After she and Skarsgård wrapped their scenes, Kidman was black-and-blue, covered in actual bruises. She’d go home to her husband, Keith Urban, and their daughters, Faith and Sunday, and pop an Advil.

“I held a lot in. There were a couple of times I broke down and started crying and couldn’t stop. There were times where I never broke character, like in the final episode. I tried to be really interior about it,” she says.

Her scenes are visceral and painful to watch. Kidman says that she simply acted out what was on the page. “I was just in it. I just did it. I’m an actor. I’ve done lots of weird things. They’re very real stories. The emotion has to be there.”

Nicole Kidman in Big Little Lies.
Nicole Kidman in Big Little Lies.

Being married to a fellow entertainer helped, she says. “I have a very understanding family. Keith is an artist and has the whole makeup of being in an artistic partnership.
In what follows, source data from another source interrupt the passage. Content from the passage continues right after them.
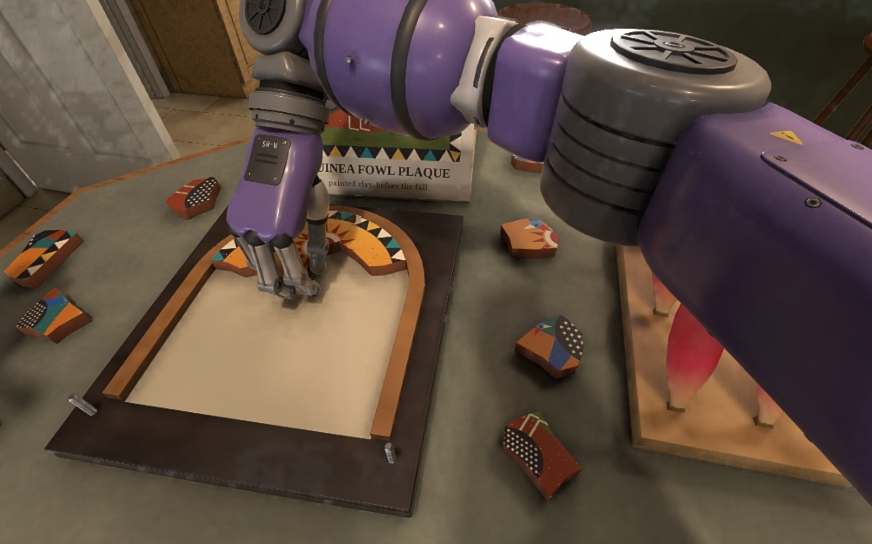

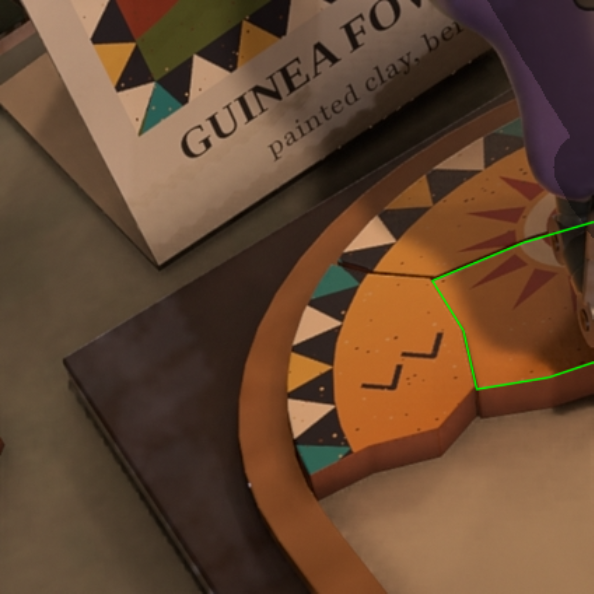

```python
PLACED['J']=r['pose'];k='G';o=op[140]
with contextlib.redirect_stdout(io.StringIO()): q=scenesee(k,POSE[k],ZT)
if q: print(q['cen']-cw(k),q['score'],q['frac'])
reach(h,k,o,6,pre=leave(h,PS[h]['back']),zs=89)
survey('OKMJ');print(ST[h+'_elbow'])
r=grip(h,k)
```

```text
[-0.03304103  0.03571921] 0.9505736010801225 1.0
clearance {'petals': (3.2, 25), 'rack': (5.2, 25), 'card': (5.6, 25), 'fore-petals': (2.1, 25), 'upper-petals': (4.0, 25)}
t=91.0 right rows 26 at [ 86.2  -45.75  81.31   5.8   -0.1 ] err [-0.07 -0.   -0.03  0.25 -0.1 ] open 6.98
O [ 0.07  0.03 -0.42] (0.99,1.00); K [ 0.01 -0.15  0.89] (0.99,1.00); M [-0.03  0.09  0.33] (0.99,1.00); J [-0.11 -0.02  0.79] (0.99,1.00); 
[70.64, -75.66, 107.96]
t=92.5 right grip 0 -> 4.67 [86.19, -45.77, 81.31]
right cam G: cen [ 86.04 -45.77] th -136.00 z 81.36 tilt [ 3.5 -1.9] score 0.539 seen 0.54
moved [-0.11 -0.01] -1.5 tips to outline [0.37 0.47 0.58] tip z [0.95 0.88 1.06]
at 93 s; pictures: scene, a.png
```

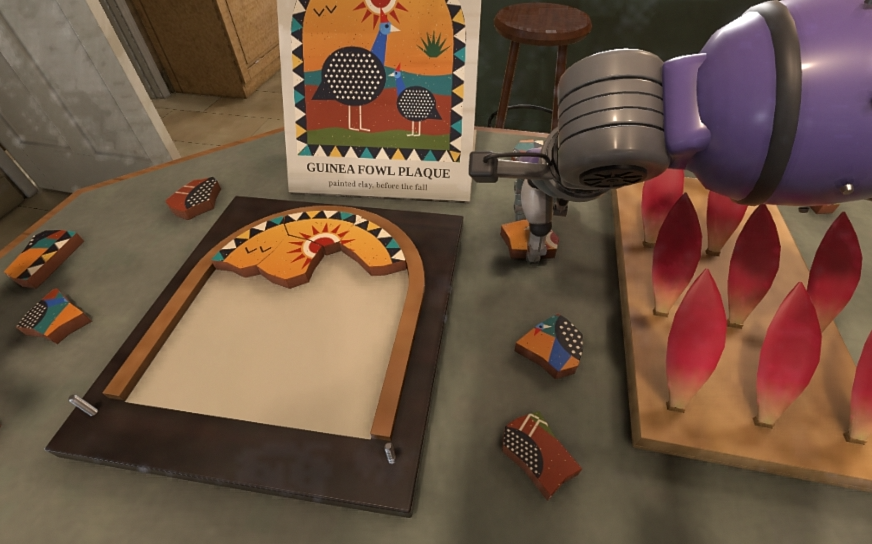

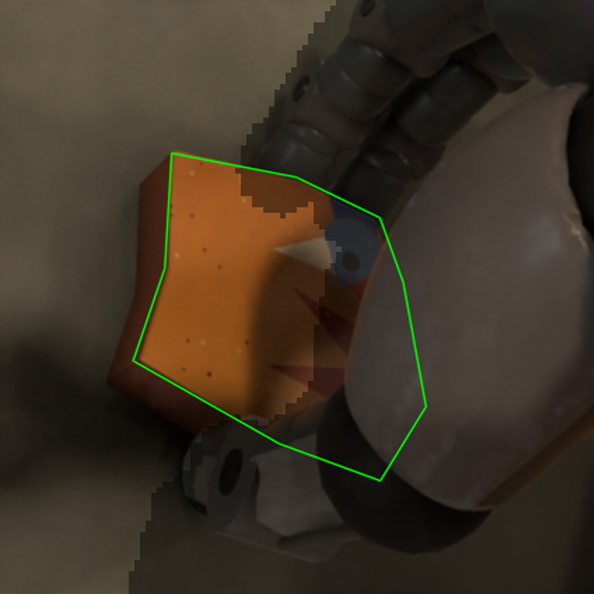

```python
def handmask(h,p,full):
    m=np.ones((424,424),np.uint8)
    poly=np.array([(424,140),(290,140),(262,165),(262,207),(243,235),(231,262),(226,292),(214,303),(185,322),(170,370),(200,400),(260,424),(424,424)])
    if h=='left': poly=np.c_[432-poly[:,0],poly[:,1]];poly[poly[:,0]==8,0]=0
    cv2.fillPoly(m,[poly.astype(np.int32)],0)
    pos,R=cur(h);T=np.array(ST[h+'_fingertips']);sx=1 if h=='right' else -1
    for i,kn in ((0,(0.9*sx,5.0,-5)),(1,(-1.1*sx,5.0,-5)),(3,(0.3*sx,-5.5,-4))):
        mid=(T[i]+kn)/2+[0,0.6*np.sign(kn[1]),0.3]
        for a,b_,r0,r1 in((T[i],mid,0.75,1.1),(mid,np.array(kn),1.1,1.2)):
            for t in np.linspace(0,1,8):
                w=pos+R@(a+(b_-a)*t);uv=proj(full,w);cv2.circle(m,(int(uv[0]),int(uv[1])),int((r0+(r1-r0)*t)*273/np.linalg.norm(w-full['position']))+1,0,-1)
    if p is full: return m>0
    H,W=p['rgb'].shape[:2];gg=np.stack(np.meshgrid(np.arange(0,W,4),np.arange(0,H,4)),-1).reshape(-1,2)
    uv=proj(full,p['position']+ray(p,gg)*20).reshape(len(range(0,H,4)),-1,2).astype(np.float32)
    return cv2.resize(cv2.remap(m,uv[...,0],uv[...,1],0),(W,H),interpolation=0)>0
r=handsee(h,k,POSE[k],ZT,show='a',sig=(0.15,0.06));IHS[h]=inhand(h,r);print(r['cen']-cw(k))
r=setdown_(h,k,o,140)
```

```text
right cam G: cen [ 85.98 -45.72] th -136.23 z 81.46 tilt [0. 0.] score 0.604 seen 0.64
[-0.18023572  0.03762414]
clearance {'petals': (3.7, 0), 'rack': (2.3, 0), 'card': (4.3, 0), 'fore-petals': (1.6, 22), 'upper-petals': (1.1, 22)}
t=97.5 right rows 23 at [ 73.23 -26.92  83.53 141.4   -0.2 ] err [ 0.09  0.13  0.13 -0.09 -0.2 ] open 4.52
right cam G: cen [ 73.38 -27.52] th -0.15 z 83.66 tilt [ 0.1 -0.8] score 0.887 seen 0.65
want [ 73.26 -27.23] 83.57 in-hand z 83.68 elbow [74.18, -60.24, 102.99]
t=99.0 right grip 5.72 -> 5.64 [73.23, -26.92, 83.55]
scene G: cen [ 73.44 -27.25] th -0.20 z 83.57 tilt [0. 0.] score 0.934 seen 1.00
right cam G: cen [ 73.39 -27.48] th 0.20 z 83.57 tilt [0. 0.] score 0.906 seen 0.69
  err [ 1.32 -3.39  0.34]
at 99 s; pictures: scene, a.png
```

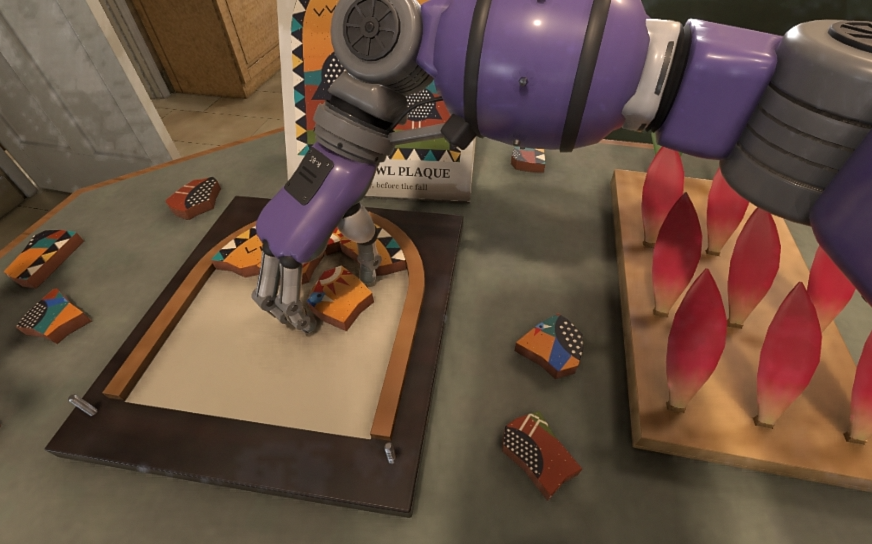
We understand each other. When he’s writing songs, I stand back and watch the process and let him find his way.”

Kidman is vocal about the prevalence of domestic abuse, even though the topic is taboo for many; Celeste doesn’t tell any of her friends that her husband is hitting her and becomes a master at covering her welts with makeup. And Kidman herself is talking about the issue in the context of playing a beaten woman.

“I do a lot of work in this area anyway with UN Women. My antennae for it are very heightened. I emotionally felt my way into it. I love that there’s been so much discussion about it and it’s being put out there,” she says. “It’s deeply insidious. I love that people are emotionally responding to it.”

Equally unforced are the scenes between Celeste and her therapist, played by Robin Weigert. Both contentious and painfully honest, the sessions spotlight a mother slowly accepting the reality of her life.

“Robin, who plays the therapist, and I interacted in the same way as we did in the piece. We didn’t step out of character that much,” says Kidman. “I’m so reluctant to decipher it. I love the way the therapist is — those scenes are very authentic.”